Why People Think Cell Phones Cause Cancer

Images: Shutterstock (1, 2) Siddhartha Mukherjee deftly tells you everything you need to know about the current state of knowledge of the risks to human health from use of cellular phones. Mukherjee, a doctor and professor of medicine at Columbia, does so in a few thousand words in the New York Times without dismissing concerns, and while explaining why this issue is so fraught with interpretation bias and confusion. Mukherjee's key points are well understood in epidemiological circles, and typically misstated in the mainstream press.

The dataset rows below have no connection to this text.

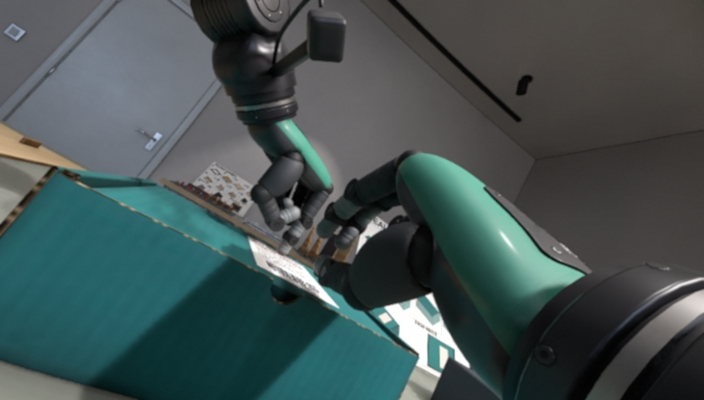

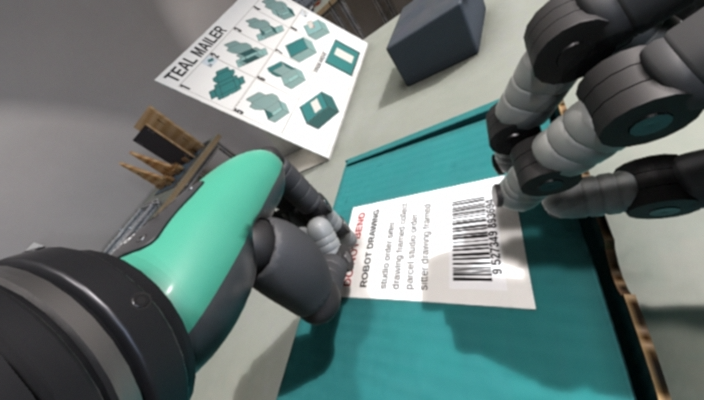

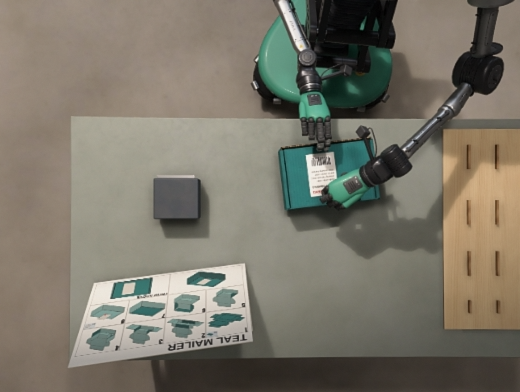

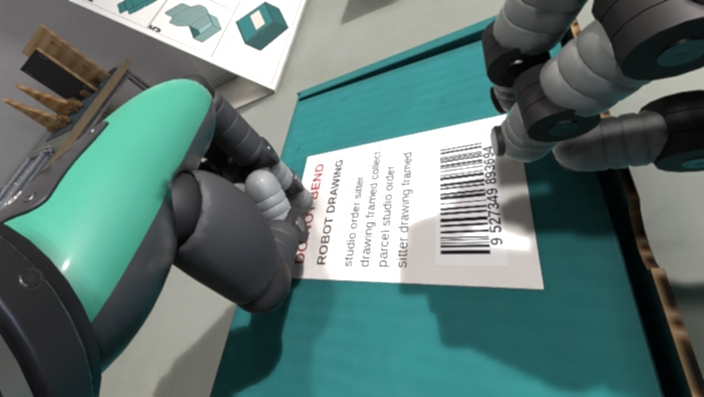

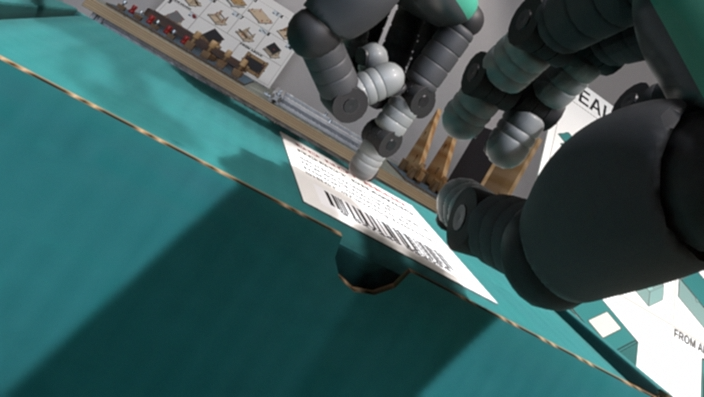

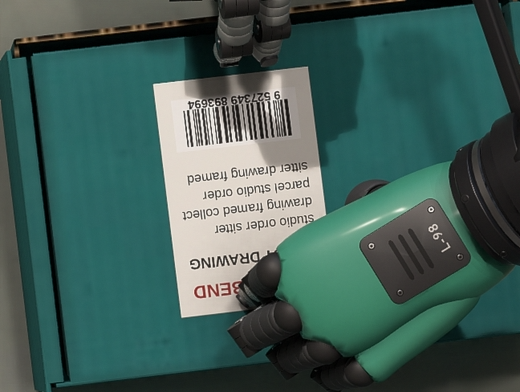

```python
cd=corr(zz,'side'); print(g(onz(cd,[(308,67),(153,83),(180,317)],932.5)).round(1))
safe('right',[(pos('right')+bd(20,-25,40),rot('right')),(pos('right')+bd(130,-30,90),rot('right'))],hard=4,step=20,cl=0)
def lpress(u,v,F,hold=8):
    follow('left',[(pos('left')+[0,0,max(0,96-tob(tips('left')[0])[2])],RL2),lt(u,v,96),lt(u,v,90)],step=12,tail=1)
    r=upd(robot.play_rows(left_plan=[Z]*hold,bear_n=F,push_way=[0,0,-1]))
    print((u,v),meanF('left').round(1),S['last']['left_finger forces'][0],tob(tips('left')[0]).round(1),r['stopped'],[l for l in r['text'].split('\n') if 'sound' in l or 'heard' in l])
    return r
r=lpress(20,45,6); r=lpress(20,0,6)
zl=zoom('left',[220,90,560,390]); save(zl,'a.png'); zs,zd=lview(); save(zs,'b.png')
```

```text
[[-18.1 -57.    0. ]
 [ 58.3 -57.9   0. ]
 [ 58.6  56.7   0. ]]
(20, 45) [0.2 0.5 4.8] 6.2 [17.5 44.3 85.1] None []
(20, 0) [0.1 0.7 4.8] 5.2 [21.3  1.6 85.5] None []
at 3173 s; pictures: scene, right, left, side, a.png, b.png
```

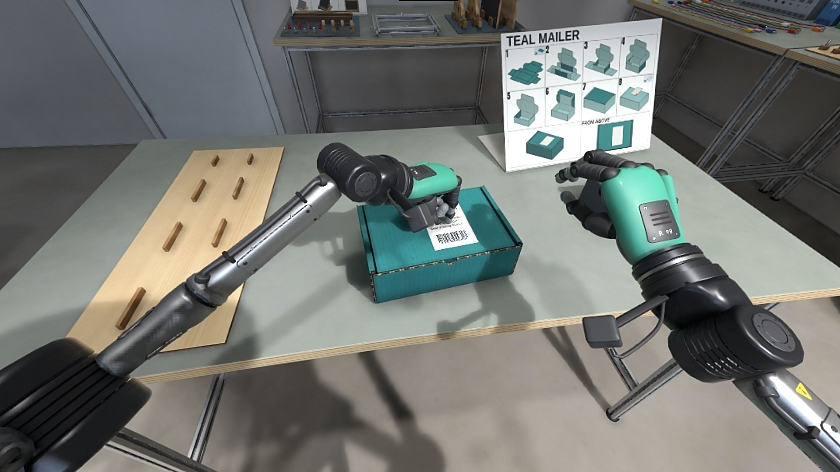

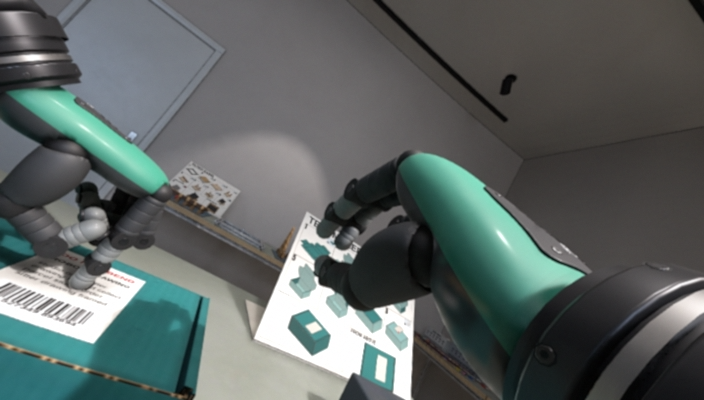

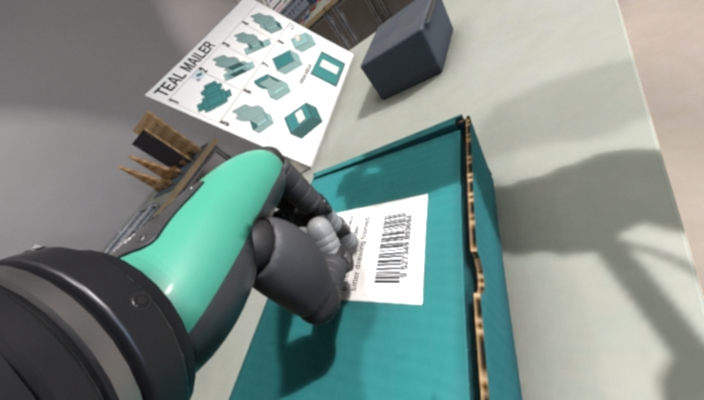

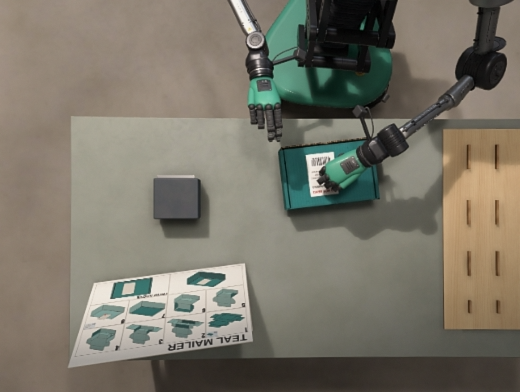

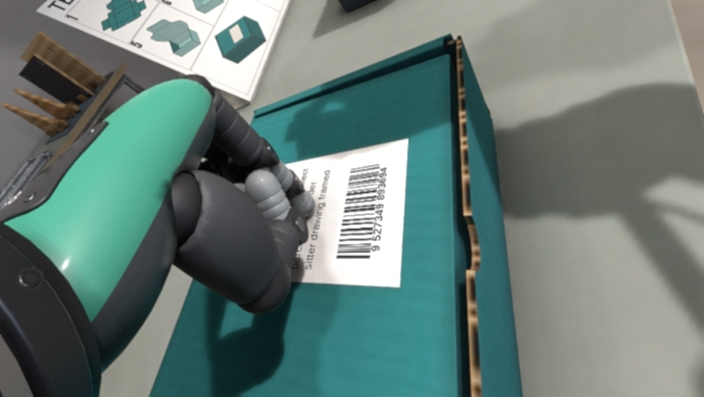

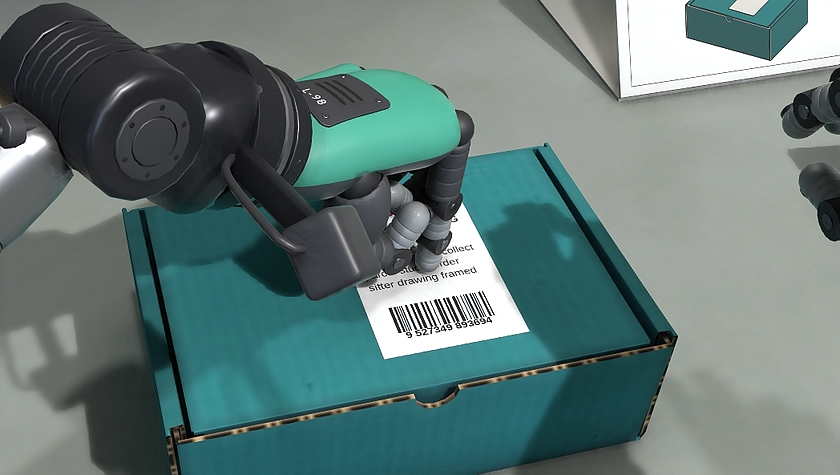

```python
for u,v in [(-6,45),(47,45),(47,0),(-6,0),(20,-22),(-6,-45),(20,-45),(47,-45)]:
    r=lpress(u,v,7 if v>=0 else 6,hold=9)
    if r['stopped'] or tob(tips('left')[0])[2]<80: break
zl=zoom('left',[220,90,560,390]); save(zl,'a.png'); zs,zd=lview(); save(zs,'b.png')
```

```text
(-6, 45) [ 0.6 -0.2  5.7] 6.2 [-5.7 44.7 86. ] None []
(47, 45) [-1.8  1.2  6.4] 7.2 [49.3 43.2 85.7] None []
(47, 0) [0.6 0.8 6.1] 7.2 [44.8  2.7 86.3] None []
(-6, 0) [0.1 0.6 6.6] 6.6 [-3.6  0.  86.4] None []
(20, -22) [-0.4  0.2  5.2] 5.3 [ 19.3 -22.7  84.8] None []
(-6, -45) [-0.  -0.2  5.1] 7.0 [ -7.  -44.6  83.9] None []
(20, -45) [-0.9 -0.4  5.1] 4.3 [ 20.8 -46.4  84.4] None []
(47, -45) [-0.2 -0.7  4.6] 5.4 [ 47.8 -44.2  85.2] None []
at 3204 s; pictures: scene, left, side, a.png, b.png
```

They are: • Rates of cancer types expected to be associated with long-term mobile phone use have declined in America during the rise of cell calling. • The low incidence of such expected cancers in the general population makes it nearly impossible to conduct prospective longitudinal studies: find a large cohort of people with no disease and follow them for 5, 10, or 20 years to see in which groups normal and abnormal rates occur. • Retrospective studies that ask people to remember past usage of cell phones are deeply flawed due to recall bias. • Cellular tests examining DNA after exposure to phone emissions were found in a meta-review of papers and research to have no provable link. (Mukherjee also explains that the recently reported "cell phones make your brain light up" study showed unexplained brain activity when a silent cell phone was active in areas adjacent to the phone, which was near one or the other of a subject's ears. However, the brain activity wasn't harmful--it was similar to activity from other routine activities--just inexplicable. And the study only involved under 50 people.) I've been reading cell-phone and RF exposure studies for a decade, starting at a point where I was convinced that the industry must have known of a link and was trying to hide it. Who trusts multi-billion-dollar corporations with everything to lose, where executives might even be sent to prison as a result? Of course, they might hide evidence or fund fake studies....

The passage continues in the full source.